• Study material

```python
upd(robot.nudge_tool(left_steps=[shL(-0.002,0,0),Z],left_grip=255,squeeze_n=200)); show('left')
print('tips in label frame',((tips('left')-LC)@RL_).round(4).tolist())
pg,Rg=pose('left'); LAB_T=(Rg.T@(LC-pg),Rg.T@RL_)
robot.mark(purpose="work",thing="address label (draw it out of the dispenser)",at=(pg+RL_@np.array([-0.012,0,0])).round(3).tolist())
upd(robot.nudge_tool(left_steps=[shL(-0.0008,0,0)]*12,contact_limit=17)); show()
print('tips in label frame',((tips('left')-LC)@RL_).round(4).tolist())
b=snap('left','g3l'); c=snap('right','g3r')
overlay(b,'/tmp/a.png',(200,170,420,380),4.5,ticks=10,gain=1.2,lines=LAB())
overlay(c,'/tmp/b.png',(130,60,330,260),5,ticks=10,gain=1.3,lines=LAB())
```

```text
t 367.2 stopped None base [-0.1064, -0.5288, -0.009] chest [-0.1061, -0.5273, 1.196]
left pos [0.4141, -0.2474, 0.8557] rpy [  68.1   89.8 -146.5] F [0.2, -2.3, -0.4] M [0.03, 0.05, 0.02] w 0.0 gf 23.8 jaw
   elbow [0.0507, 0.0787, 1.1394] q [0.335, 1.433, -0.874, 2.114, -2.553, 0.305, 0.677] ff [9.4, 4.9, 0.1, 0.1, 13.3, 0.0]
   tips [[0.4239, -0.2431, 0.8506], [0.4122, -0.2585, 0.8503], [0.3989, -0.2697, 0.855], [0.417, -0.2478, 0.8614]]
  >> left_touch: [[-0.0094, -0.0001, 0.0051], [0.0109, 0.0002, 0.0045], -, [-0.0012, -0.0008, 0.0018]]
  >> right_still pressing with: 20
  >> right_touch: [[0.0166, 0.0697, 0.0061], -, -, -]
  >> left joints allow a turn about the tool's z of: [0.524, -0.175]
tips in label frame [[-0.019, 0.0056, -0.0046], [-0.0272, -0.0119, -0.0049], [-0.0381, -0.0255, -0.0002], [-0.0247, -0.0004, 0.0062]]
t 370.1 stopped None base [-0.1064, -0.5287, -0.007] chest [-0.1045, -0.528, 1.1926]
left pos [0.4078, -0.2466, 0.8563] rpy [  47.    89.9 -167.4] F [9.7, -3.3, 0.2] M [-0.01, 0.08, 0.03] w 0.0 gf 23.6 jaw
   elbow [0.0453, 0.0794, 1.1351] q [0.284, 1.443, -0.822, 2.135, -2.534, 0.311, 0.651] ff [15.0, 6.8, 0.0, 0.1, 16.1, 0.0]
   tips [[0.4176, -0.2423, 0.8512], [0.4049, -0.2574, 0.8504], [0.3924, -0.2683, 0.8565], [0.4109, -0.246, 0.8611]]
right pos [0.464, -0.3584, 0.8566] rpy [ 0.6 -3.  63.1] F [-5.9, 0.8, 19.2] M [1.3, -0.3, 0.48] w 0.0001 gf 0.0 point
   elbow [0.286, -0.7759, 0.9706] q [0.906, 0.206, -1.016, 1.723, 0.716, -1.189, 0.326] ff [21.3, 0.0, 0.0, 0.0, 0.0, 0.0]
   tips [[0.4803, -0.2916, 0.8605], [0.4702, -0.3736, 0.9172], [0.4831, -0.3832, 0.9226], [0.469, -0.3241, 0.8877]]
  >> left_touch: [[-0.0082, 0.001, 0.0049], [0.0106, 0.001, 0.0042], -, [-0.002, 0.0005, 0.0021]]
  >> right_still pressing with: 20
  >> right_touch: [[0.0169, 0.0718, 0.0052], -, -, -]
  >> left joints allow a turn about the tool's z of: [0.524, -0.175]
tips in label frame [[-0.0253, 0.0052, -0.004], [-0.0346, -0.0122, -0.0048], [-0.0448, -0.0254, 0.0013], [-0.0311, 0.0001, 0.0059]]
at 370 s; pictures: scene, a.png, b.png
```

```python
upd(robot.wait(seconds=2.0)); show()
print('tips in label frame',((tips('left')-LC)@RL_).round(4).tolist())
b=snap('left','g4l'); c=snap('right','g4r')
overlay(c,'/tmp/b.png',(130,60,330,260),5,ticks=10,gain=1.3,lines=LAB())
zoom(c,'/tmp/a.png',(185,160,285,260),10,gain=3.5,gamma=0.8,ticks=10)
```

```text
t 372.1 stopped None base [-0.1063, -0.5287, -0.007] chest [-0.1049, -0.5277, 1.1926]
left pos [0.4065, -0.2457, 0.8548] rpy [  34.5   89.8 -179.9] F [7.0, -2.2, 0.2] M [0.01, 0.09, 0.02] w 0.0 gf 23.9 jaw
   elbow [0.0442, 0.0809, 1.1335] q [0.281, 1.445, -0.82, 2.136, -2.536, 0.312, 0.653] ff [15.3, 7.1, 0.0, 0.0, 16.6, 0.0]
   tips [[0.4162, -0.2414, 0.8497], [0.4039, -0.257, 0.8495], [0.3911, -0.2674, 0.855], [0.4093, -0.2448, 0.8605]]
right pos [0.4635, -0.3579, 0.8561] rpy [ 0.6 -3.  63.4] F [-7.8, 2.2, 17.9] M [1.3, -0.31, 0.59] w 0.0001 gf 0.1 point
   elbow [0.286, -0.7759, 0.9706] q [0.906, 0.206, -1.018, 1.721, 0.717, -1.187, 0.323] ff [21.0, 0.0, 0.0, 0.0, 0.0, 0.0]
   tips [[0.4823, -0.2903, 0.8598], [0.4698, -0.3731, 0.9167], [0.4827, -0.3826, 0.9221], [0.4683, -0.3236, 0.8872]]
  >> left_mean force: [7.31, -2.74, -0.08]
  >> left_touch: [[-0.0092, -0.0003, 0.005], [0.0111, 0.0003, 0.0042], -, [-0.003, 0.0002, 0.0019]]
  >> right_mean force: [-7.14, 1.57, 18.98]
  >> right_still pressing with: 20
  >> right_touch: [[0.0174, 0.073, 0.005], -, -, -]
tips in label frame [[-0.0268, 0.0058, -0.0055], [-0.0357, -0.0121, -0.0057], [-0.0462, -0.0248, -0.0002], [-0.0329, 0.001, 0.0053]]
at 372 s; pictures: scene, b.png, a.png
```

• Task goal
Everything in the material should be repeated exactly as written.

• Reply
```python
upd(robot.nudge_tool(left_steps=[shL(-0.002,0,0),Z],left_grip=255,squeeze_n=200)); show('left')
print('tips in label frame',((tips('left')-LC)@RL_).round(4).tolist())
pg,Rg=pose('left'); LAB_T=(Rg.T@(LC-pg),Rg.T@RL_)
robot.mark(purpose="work",thing="address label (draw it out of the dispenser)",at=(pg+RL_@np.array([-0.012,0,0])).round(3).tolist())
upd(robot.nudge_tool(left_steps=[shL(-0.0008,0,0)]*12,contact_limit=17)); show()
print('tips in label frame',((tips('left')-LC)@RL_).round(4).tolist())
b=snap('left','g3l'); c=snap('right','g3r')
overlay(b,'/tmp/a.png',(200,170,420,380),4.5,ticks=10,gain=1.2,lines=LAB())
overlay(c,'/tmp/b.png',(130,60,330,260),5,ticks=10,gain=1.3,lines=LAB())
```

```text
t 367.2 stopped None base [-0.1064, -0.5288, -0.009] chest [-0.1061, -0.5273, 1.196]
left pos [0.4141, -0.2474, 0.8557] rpy [  68.1   89.8 -146.5] F [0.2, -2.3, -0.4] M [0.03, 0.05, 0.02] w 0.0 gf 23.8 jaw
   elbow [0.0507, 0.0787, 1.1394] q [0.335, 1.433, -0.874, 2.114, -2.553, 0.305, 0.677] ff [9.4, 4.9, 0.1, 0.1, 13.3, 0.0]
   tips [[0.4239, -0.2431, 0.8506], [0.4122, -0.2585, 0.8503], [0.3989, -0.2697, 0.855], [0.417, -0.2478, 0.8614]]
  >> left_touch: [[-0.0094, -0.0001, 0.0051], [0.0109, 0.0002, 0.0045], -, [-0.0012, -0.0008, 0.0018]]
  >> right_still pressing with: 20
  >> right_touch: [[0.0166, 0.0697, 0.0061], -, -, -]
  >> left joints allow a turn about the tool's z of: [0.524, -0.175]
tips in label frame [[-0.019, 0.0056, -0.0046], [-0.0272, -0.0119, -0.0049], [-0.0381, -0.0255, -0.0002], [-0.0247, -0.0004, 0.0062]]
t 370.1 stopped None base [-0.1064, -0.5287, -0.007] chest [-0.1045, -0.528, 1.1926]
left pos [0.4078, -0.2466, 0.8563] rpy [  47.    89.9 -167.4] F [9.7, -3.3, 0.2] M [-0.01, 0.08, 0.03] w 0.0 gf 23.6 jaw
   elbow [0.0453, 0.0794, 1.1351] q [0.284, 1.443, -0.822, 2.135, -2.534, 0.311, 0.651] ff [15.0, 6.8, 0.0, 0.1, 16.1, 0.0]
   tips [[0.4176, -0.2423, 0.8512], [0.4049, -0.2574, 0.8504], [0.3924, -0.2683, 0.8565], [0.4109, -0.246, 0.8611]]
right pos [0.464, -0.3584, 0.8566] rpy [ 0.6 -3.  63.1] F [-5.9, 0.8, 19.2] M [1.3, -0.3, 0.48] w 0.0001 gf 0.0 point
   elbow [0.286, -0.7759, 0.9706] q [0.906, 0.206, -1.016, 1.723, 0.716, -1.189, 0.326] ff [21.3, 0.0, 0.0, 0.0, 0.0, 0.0]
   tips [[0.4803, -0.2916, 0.8605], [0.4702, -0.3736, 0.9172], [0.4831, -0.3832, 0.9226], [0.469, -0.3241, 0.8877]]
  >> left_touch: [[-0.0082, 0.001, 0.0049], [0.0106, 0.001, 0.0042], -, [-0.002, 0.0005, 0.0021]]
  >> right_still pressing with: 20
  >> right_touch: [[0.0169, 0.0718, 0.0052], -, -, -]
  >> left joints allow a turn about the tool's z of: [0.524, -0.175]
tips in label frame [[-0.0253, 0.0052, -0.004], [-0.0346, -0.0122, -0.0048], [-0.0448, -0.0254, 0.0013], [-0.0311, 0.0001, 0.0059]]
at 370 s; pictures: scene, a.png, b.png
```

```python
upd(robot.wait(seconds=2.0)); show()
print('tips in label frame',((tips('left')-LC)@RL_).round(4).tolist())
b=snap('left','g4l'); c=snap('right','g4r')
overlay(c,'/tmp/b.png',(130,60,330,260),5,ticks=10,gain=1.3,lines=LAB())
zoom(c,'/tmp/a.png',(185,160,285,260),10,gain=3.5,gamma=0.8,ticks=10)
```

```text
t 372.1 stopped None base [-0.1063, -0.5287, -0.007] chest [-0.1049, -0.5277, 1.1926]
left pos [0.4065, -0.2457, 0.8548] rpy [  34.5   89.8 -179.9] F [7.0, -2.2, 0.2] M [0.01, 0.09, 0.02] w 0.0 gf 23.9 jaw
   elbow [0.0442, 0.0809, 1.1335] q [0.281, 1.445, -0.82, 2.136, -2.536, 0.312, 0.653] ff [15.3, 7.1, 0.0, 0.0, 16.6, 0.0]
   tips [[0.4162, -0.2414, 0.8497], [0.4039, -0.257, 0.8495], [0.3911, -0.2674, 0.855], [0.4093, -0.2448, 0.8605]]
right pos [0.4635, -0.3579, 0.8561] rpy [ 0.6 -3.  63.4] F [-7.8, 2.2, 17.9] M [1.3, -0.31, 0.59] w 0.0001 gf 0.1 point
   elbow [0.286, -0.7759, 0.9706] q [0.906, 0.206, -1.018, 1.721, 0.717, -1.187, 0.323] ff [21.0, 0.0, 0.0, 0.0, 0.0, 0.0]
   tips [[0.4823, -0.2903, 0.8598], [0.4698, -0.3731, 0.9167], [0.4827, -0.3826, 0.9221], [0.4683, -0.3236, 0.8872]]
  >> left_mean force: [7.31, -2.74, -0.08]
  >> left_touch: [[-0.0092, -0.0003, 0.005], [0.0111, 0.0003, 0.0042], -, [-0.003, 0.0002, 0.0019]]
  >> right_mean force: [-7.14, 1.57, 18.98]
  >> right_still pressing with: 20
  >> right_touch: [[0.0174, 0.073, 0.005], -, -, -]
tips in label frame [[-0.0268, 0.0058, -0.0055], [-0.0357, -0.0121, -0.0057], [-0.0462, -0.0248, -0.0002], [-0.0329, 0.001, 0.0053]]
at 372 s; pictures: scene, b.png, a.png
```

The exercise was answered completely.